Avec « Ground language », l’artiste allemand Paul Wesenberg propose une exposition inédite réunissant 12 oeuvres produites spécialement pour l’occasion. Il y pose la question d’un langage plastique fort, essentiel, dénué de tout artifice, tout en poursuivant sa réflexion sur la pratique de la peinture au XXIe siècle. Tout se concentre sur la surface de la toile, espace ambigüe à la fois support d’une image aux contours non définis et terrain où se joue la réflexion de l’artiste sur la peinture. La matérialité de cette surface est tout aussi importante que le processus de création, la ligne et la couleur.

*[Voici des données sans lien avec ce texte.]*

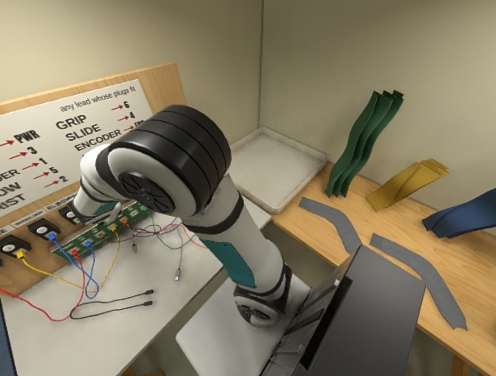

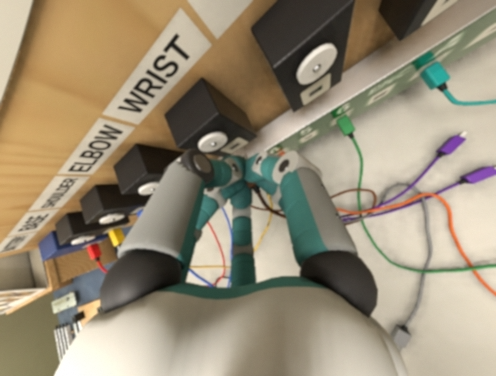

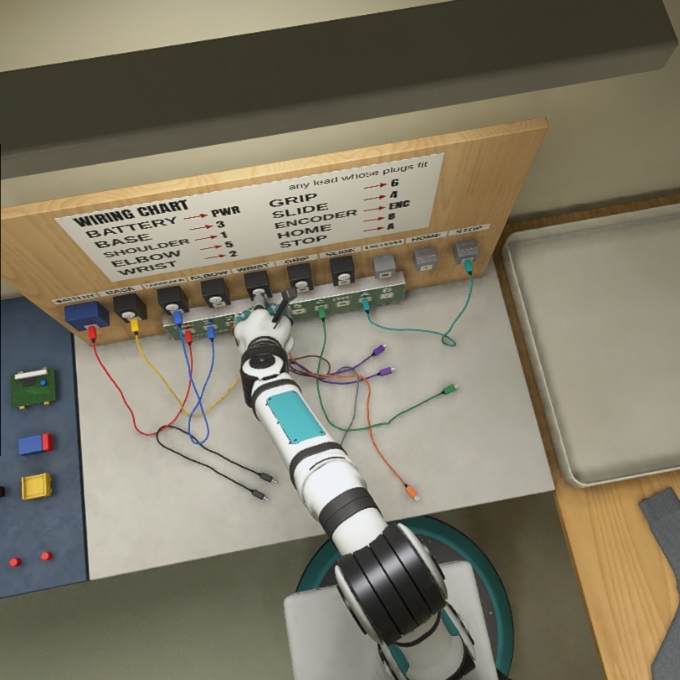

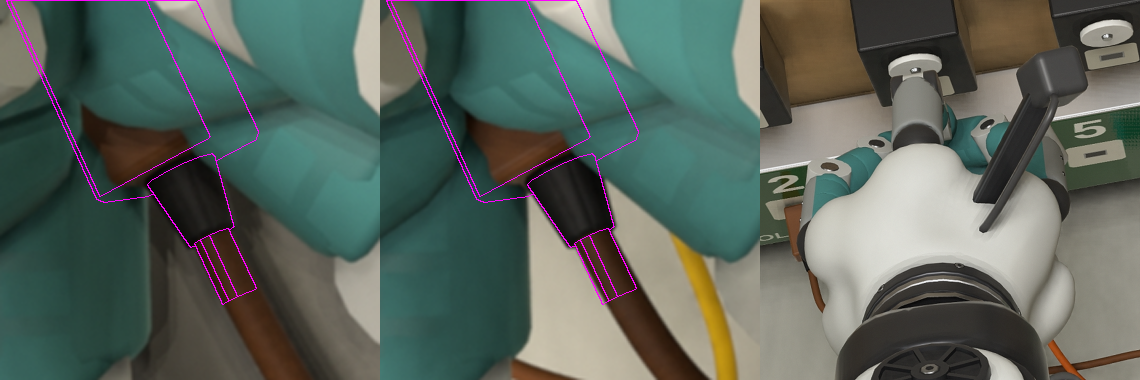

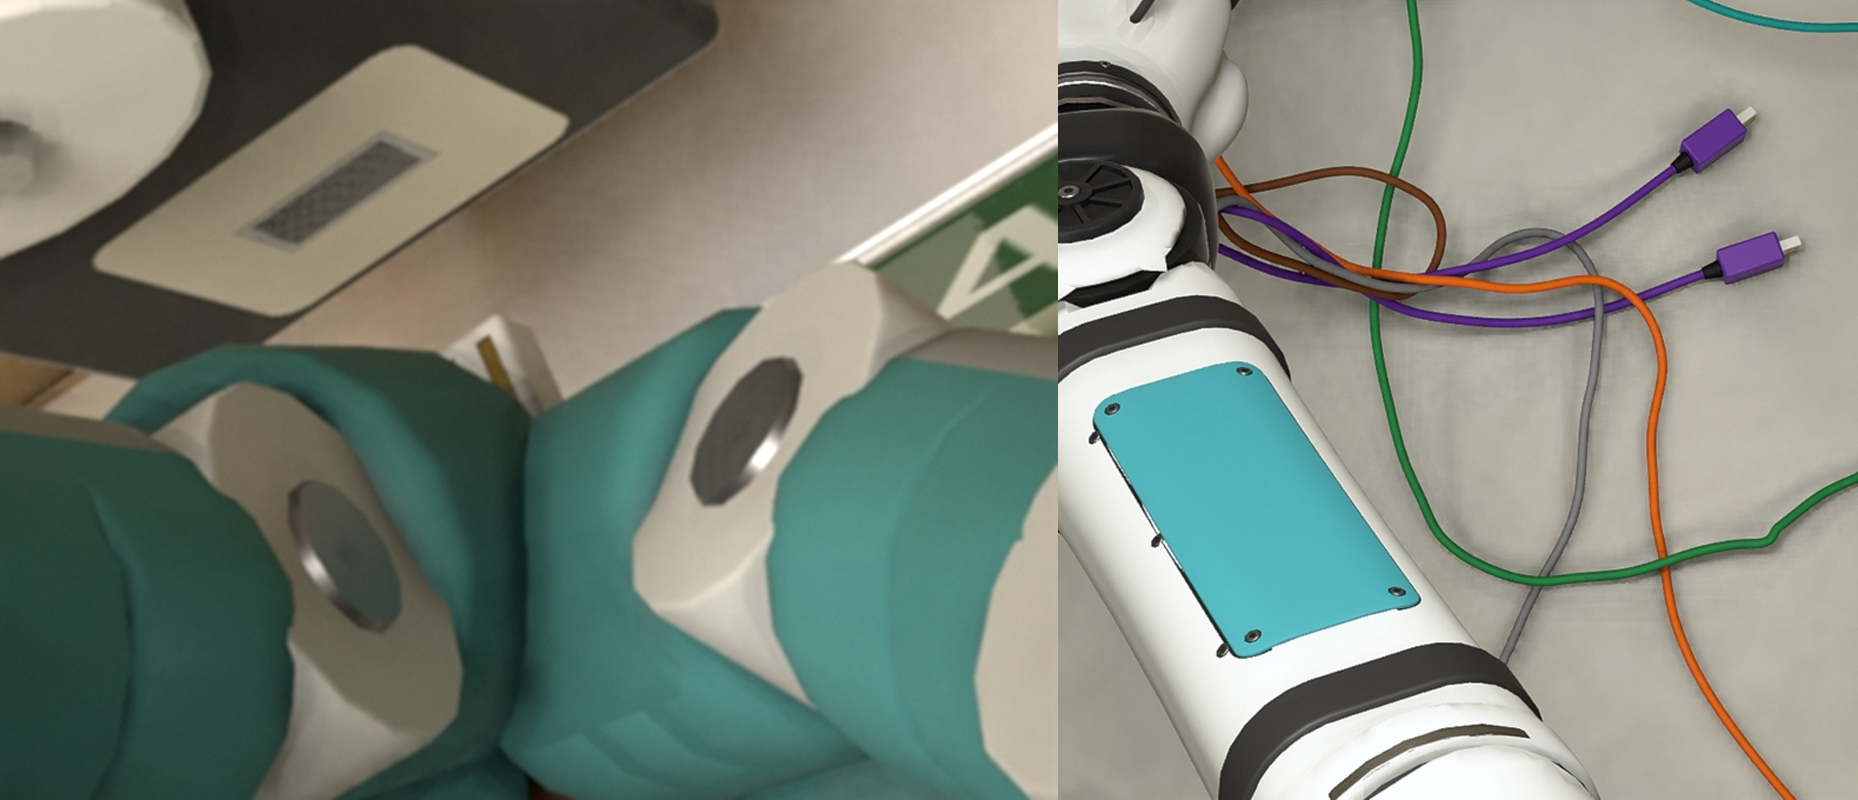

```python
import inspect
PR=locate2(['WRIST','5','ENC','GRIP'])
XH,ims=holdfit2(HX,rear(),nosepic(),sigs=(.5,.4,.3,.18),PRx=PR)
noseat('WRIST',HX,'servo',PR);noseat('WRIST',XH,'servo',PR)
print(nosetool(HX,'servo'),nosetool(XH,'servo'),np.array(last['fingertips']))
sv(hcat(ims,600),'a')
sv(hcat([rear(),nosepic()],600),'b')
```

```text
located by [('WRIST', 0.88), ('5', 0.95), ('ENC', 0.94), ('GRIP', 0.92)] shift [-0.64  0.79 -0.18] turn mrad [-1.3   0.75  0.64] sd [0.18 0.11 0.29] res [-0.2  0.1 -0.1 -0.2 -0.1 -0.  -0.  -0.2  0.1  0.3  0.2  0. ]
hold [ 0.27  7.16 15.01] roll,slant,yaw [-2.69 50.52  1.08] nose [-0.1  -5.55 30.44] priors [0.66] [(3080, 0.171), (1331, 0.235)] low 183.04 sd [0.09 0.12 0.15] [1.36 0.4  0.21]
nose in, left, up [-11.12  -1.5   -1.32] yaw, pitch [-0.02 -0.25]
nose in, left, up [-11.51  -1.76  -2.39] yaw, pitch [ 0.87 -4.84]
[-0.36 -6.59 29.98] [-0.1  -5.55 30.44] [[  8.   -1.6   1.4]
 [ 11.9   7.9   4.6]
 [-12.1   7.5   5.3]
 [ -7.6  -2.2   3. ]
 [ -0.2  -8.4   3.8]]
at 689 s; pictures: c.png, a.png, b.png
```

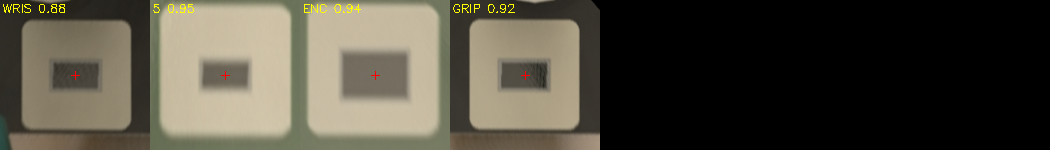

L’oeuvre achevée en devient le témoin.
Il s’agit du deuxième solo show de Paul Wesenberg à la galerie RX.
Monumentalité et subtilité se dégagent des oeuvres de Paul Wesenberg, auxquelles répond immédiatement un trouble. Si de prime abord ses toiles apparaissent comme des morceaux de paysages chers à l’artiste ou des fenêtres ouvertes sur des espaces naturels qui pourraient envahir les murs de la galerie, plus on s’en approche, plus on s’aperçoit que la surface de la toile est l’autre sujet du tableau. Elle n’est pas lisse, bien au contraire : à la fois écorchée et « augmentée » de morceaux de toiles peints. Cela tient à la technique même de Paul Wesenberg.
Attaquer la toile, au sens propre
Avec comme point de départ un dessin préparatoire aussi petit qu'une boîte d'allumette, il reporte non pas le dessin de façon mimétique, mais l'énergie qui ressort de ce dessin. D'où l'importance de la ligne, véritable colonne vertébrale du tableau et sismographe traduisant cette énergie. À partir delà, l'artiste s'attaque à la toile au sens propre comme au sens figuré. Avec une sorte de mini fraise, qu'on ne peut s'empêcher de rapprocher de celle d'un dentiste, il agresse la toile, la creuse, la taille, la troue. On ne sera donc pas surpris qu'à côté des pinceaux et tubes de peinture à l'huile classiques on trouve dans l'atelier de l'artiste une mini perceuse, des cutters, des pinces à épiler et diverses colles. Cette dernière opération est sans retour en arrière possible et porte en elle une tension qui impose à l'artiste d'être dans l'instant même, dans le temps de la création.
Des fragments de peintre
Ensuite, il ajoute ses « peaux à l'huile » comme il les appelle, des restes de fragments spécialement préparés à l'avance pour chaque tableau. Il ancre ainsi l'oeuvre dans la couleur et dans la matière. C'est seulement la superposition et l'interaction entre les couches qui révèle des images cachées, tout en jouant sur la toile brute. Le fond grège participe de l'image et de la perception de l'espace. Si ses oeuvres renvoient à des endroits précis (ce que traduisent les titres), l'artistes les interprète par le filtre de la sensation, il reste cette impression du souvenir d'un lieu recréé par l'esprit. Au fur et à mesure que l'on plonge dans le monde de Paul Wesenberg, on voit émerger des dualités : destruction et construction, disparition et apparition de l'image, suppression et ajout, abstraction et figuration. Il condense tout cela sur la surface de la toile qu'il met à mal et qu'il rend vivante : il la blesse, l'agresse, la scarifie, autant de termes qui évoquent justement la peau humaine.